Abstract

Recent events have caused scholars to consider a long ignored issue: the relation between the commander in chief (CINC) and Congress's powers to regulate the armed forces and captures. The famous Bybee memorandum brought this issue to the fore when it asserted that Congress could not interfere with "the President's direction of such core war matters such as the detention and interrogation of enemy combatants. The memo's critics scoffed at this claim, insisting that Congress may regulate the detention of enemy soldiers. With their articles in this issue, Dean Harold Koh, Neil Kinkopf, and others have added their voices to the clamor against the Bybee memo.Although one might generate any number of theories about the interaction of the Commander in Chief Clause and Congress's war regulatory powers, four seem most plausible. This essay sketches these theories with sufficiently broad strokes that none of these sketches will satisfactorily answer questions about who may regulate certain aspects of a war.

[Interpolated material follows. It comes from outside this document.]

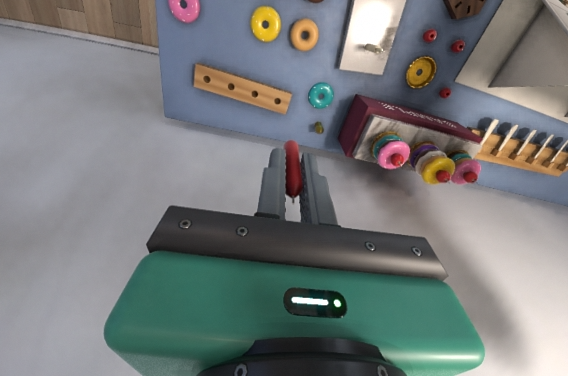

In particular, these theories will tell us nothing about whether the Bybee memo or its critics have the better argument about whether Congress can limit the CINC's ability to order coercive interrogation techniques.First, it is possible to suppose that congressional and presidential powers do not overlap at all. A second thesis (the Coterminous Thesis) posits that the powers are coterminous, or at least largely so. A third possibility is what we might call the Partial Overlap. It is possible to suppose that the two powers overlap in some ways, but that each also has an exclusive sphere. The final theory posits that the President has all the powers that Congress has and more, but when Congress acts in its more limited sphere, its rules always trump the President's. Arguments about the structural Constitution that seek to further a particular moral view are likely to be utterly feckless. Torture may be an evil necessary for the successful prosecution of war against Al-Qaeda, or an unspeakable act that benefits absolutely no one. Whatever it is, these difficult moral questions have little to do with whether the Constitution enables the President to order the use of coercive interrogation techniques in the face of a statute that prohibits such means.